O Direito do Trabalho em tempos de Coronavírus

Direito do Trabalho e o Coronavírus

Até o momento, a covid-19, doença respiratória causada pelo novo coronavírus, já matou mais de 345 mil pessoas e infectou mais de 5,5 milhões em todo o mundo. O Brasil já alcançou 364 mil casos confirmados pelas autoridades de saúde e mais de 23 mil mortes, mas especula-se que essa cifra pode ser muito maior (dados do dia 25/05/2020). No dia 11 de março, a OMS declarou a crise do coronavírus como pandemia, tendo o Brasil registrado a primeira morte pela doença no dia 16 de março.

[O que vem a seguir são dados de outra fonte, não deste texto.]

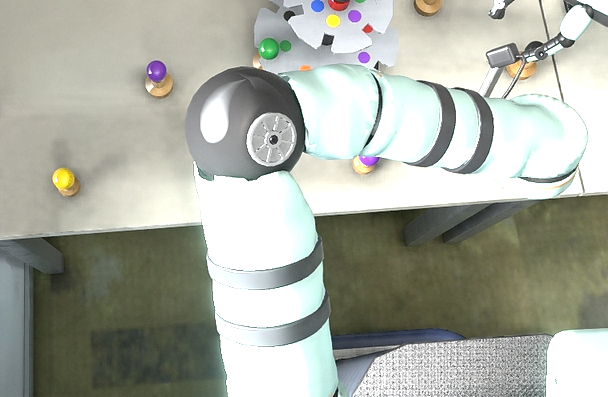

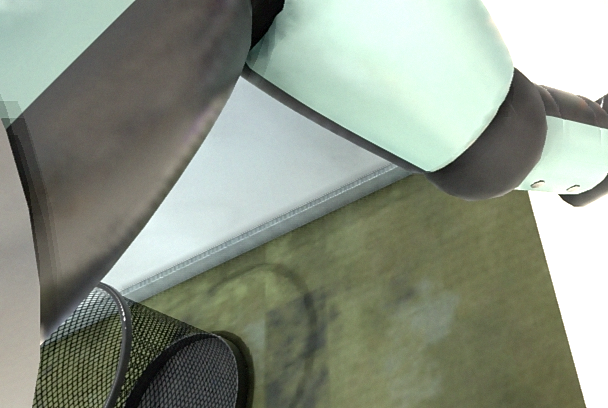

Desde então, ocorreram várias mudanças na vida da população, que teve que se readaptar quanto às suas atividades diárias. Veremos a seguir quais foram as implicações nas rotinas de trabalho de milhões de brasileiros, em função desse contexto de pandemia global.

O Direito do Trabalho já dispunha de alguns instrumentos legais que poderiam ser adequados ao atual contexto vivenciado pelos trabalhadores desde março deste ano.

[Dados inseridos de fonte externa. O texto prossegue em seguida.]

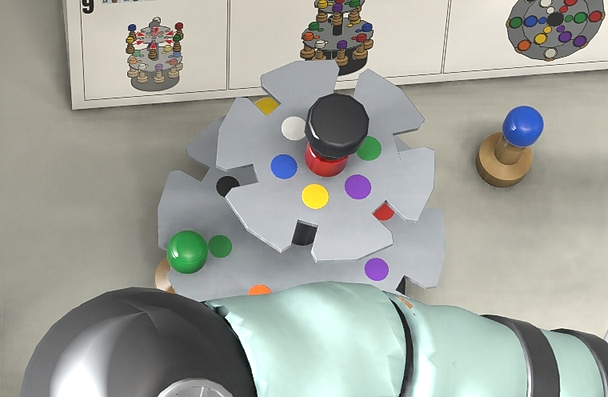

O primeiro deles era relacionado ao Acordo Coletivo de trabalho. Desde a Reforma Trabalhista ocorrida em 2017, por meio de acordo coletivo já era possível estabelecer condições de trabalho não previstas na legislação trabalhista, com o único limite das normas constitucionais, conforme prevê o art. 611-A da CLT.

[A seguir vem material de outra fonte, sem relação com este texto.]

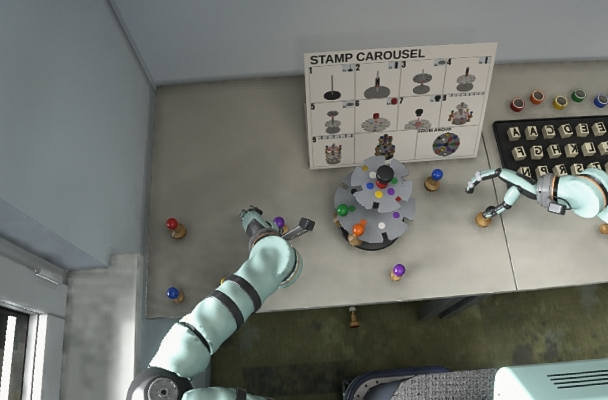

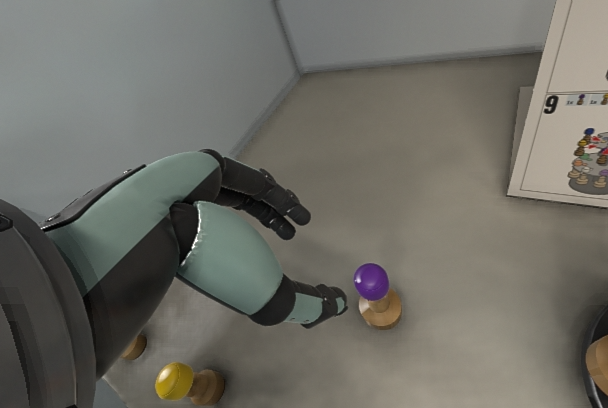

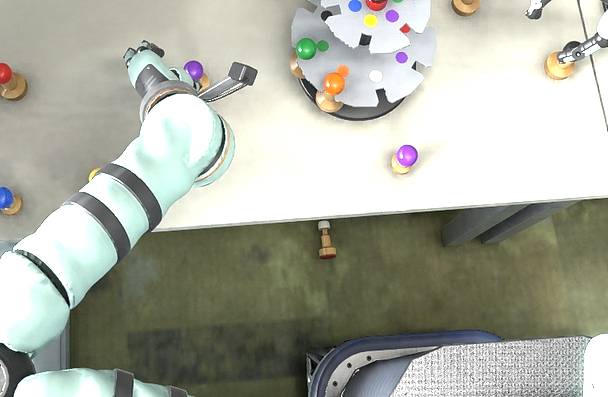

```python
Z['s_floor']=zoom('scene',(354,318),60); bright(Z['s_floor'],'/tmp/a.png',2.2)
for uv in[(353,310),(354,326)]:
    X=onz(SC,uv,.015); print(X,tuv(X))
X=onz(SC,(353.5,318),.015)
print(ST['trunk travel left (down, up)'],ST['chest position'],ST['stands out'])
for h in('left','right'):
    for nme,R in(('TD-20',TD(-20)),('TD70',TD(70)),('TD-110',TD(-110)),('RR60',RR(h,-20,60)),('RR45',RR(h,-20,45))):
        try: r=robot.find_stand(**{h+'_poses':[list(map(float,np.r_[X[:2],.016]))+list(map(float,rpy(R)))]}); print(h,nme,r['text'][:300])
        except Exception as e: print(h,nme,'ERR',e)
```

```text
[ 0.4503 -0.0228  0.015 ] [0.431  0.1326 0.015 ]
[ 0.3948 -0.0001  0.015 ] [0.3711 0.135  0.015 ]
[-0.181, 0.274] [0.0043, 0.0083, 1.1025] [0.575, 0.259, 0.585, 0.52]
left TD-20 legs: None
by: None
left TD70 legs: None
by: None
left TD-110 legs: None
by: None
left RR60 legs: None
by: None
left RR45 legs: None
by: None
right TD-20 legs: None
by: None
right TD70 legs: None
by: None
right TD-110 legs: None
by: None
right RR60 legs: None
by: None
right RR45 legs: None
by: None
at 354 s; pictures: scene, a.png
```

Dessa forma, aspectos relativos ao banco de horas (inciso II), regulamento de empresa (inciso VI), teletrabalho (inciso VIII), entre outros, já podiam ser regulamentados, por meio de Acordo Coletivo. Tais alterações eram possíveis, desde que aprovados pelo sindicato profissional, em situações como: suspensão temporária de benefícios previstos no regulamento da empresa; redução da jornada de trabalho com cômputo do período em bancos de horas anuais para posterior compensação pelo empregado ou ainda estabelecer regras mais específicas relativas ao teletrabalho.

O acordo coletivo, portanto, já se apresentava como uma ferramenta de criação de alternativas específicas às necessidades da empresa. No contexto atual de pandemia, esse instrumento legal poderia ser utilizado, por exemplo, para prever a redução de jornada de trabalho para empregados relacionados a algum serviço que teve a demanda reduzida temporariamente, como o comércio. Quando a situação se normalizasse, os empregados teriam que compensar as horas não trabalhadas, com o limite de até duas horas extras adicionadas em sua jornada de ordinária, pelo período de até seis meses. Nada impede, no entanto, que o acordo coletivo alterasse esse prazo de compensação, tendo em vista o tempo de redução de jornada de trabalho.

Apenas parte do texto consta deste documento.